One set of reports listed the tower’s 2010 profits as $13.3 million; a second put them at $16.1 million. That helped the Trump Organization borrow $73 million more than it had before.
May 27, 2020
A decade ago, loan filings showed Trump Tower in New York City had a reported profit of about $13.3 million. But when the tower refinanced its debt soon after, the profits for the same year — 2010 — somehow appeared higher. A new lender listed the profits as $16.1 million, or 21% more than they had been recorded previously.
The next year’s earnings for the building also “improved” between the two filings. Profits for 2011 were listed as 12% higher under the new loan than the old, according to reports by loan servicers and data provider Trepp.
ProPublica uncovered the Trump Tower discrepancies by examining publicly available data for mortgages that are packaged into securities known as commercial mortgage-backed securities, comparing the same years in reports for different CMBS. If a bank had held onto the loan, instead of selling it to investors, such information would have been kept private. No evidence has emerged that the Trump Organization was involved in changing the profit figures.

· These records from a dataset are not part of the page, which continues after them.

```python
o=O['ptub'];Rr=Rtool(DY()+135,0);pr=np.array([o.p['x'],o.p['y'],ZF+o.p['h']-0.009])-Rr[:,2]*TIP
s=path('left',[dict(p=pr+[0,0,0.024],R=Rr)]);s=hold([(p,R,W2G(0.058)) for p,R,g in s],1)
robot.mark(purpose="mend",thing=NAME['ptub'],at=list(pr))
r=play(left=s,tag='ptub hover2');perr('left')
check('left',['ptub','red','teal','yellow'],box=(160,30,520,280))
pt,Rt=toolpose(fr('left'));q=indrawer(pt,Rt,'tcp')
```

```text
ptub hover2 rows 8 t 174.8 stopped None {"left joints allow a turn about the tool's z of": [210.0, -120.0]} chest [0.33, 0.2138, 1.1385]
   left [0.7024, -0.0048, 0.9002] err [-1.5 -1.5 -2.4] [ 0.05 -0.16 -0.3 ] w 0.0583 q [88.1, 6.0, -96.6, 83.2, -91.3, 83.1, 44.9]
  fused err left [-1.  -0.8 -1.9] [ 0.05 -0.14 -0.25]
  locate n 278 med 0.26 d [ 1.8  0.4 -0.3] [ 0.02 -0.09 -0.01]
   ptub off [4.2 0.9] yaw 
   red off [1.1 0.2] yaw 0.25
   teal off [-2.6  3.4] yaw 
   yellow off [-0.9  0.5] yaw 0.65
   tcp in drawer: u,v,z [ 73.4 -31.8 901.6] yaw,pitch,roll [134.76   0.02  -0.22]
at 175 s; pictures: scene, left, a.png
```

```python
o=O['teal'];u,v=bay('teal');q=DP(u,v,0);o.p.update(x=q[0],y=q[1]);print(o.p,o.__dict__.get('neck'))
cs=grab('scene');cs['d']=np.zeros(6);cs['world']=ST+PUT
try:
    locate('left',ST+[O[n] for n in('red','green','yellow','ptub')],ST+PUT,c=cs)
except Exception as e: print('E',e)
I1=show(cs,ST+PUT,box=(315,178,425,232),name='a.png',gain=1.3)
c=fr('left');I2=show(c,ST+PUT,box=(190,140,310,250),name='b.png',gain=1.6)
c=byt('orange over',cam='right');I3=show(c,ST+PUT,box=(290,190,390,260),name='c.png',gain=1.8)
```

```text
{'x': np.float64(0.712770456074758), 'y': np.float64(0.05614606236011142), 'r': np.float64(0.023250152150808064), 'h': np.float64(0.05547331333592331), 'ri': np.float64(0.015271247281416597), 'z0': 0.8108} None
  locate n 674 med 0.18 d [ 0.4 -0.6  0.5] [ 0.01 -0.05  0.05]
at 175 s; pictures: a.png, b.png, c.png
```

Alan Garten, the Trump Organization’s chief legal officer, said: “Not only were the numbers provided to the servicer accurate, but Trump Tower is considered one of the most underleveraged commercial buildings around.”
The discrepancies in the tower profits match a pattern described in a whistleblower complaint filed with the Securities and Exchange Commission, which ProPublica revealed this month. The complaint accuses commercial lenders of fraudulently inflating the income numbers underlying loans in many CMBS.
The complaint named seven servicers and 14 lenders, including two of the country’s biggest issuers of CMBS — Ladder Capital and Wells Fargo. Both were involved in the more recent Trump Tower loan, one as the lender, the second as the financial institution that packaged the loan into a CMBS. The complaint does not say which entities altered specific numbers and does not address whether borrowers were involved in, or knew about, the alleged fraud.
Wells Fargo declined to comment. Ladder Capital did not respond to questions about Trump’s signature Fifth Avenue tower. Ladder did respond to questions for ProPublica’s earlier article; it acknowledged it had altered historical numbers for two other loans ProPublica asked about, to remove expenses that were not recurring in the future. The lender said its actions were appropriate. (Ladder is a publicly traded commercial real estate investment trust with more than $6 billion in assets. It employs Jack Weisselberg, the son of the Trump Organization’s longtime CFO, Allen Weisselberg, as an executive director whose job is to make loans. Jack Weisselberg declined to comment.)
When the Trump Organization refinanced its loan for Trump Tower in 2012, it increased the size of its loan from $27.5 million to $100 million, extracting $67.9 million in cash. The interest-only loan originally represented about 8% of the more than $1 billion in mortgages assembled into the CMBS. (Only the commercial part of the tower — with retail tenants such as Gucci and offices, including for the Trump Organization — served as collateral for the loan.)
For both 2010 and 2011, data shows the discrepancies in net operating income between the old and new loans for Trump Tower were largely due to the new loan reporting lower expenses. The prospectus for the more recent loan stated that “the historical expenses exclude security associated with Donald J. Trump’s personal services” — though it did not specify dollar amounts for the change. Greater revenues were cited for both years under the new loan, too, but the prospectus did not explain why.
The whistleblower complaint, filed by a CMBS-industry insider named John Flynn, concerns the nearly $600 billion CMBS market. It accuses lenders and servicers of manipulating historical cash flows, failing to report misrepresentations, changing names and addresses of properties, and “deceptively and inaccurately” describing loan representations. The complaint asserts that Flynn has found overstatements in $150 billion worth of CMBS since 2013.
The misrepresentations allowed properties to qualify for loans they wouldn’t have otherwise, Flynn asserts, while leaving investors in the dark.
The SEC has not taken any public action in response to Flynn’s complaint; the agency declined to comment.
Altering past profits without providing an explanation is “highly questionable,” John Coffee, a professor at Columbia Law School and an expert in securities regulation, told ProPublica for its earlier article on CMBS.
As hotels, retail and office properties face unprecedented difficulties due to the virus that has shuttered much of the country, Flynn says the manipulations have increased the likelihood and potential severity of a crash.
Last year, ProPublica revealed another set of income discrepancies at Trump Tower and other company-owned buildings, ones that seemed to hark to the testimony of former Trump lawyer Michael Cohen, who testified that Trump would inflate income figures when seeking a loan and deflate the figures when filing taxes. Other Trump Organization properties investigated by ProPublica reported higher profits in the CMBS filings than they did in tax filings. A Trump Organization spokesperson said at the time that “comparing the various reports is comparing apples to oranges” because reporting requirements differ.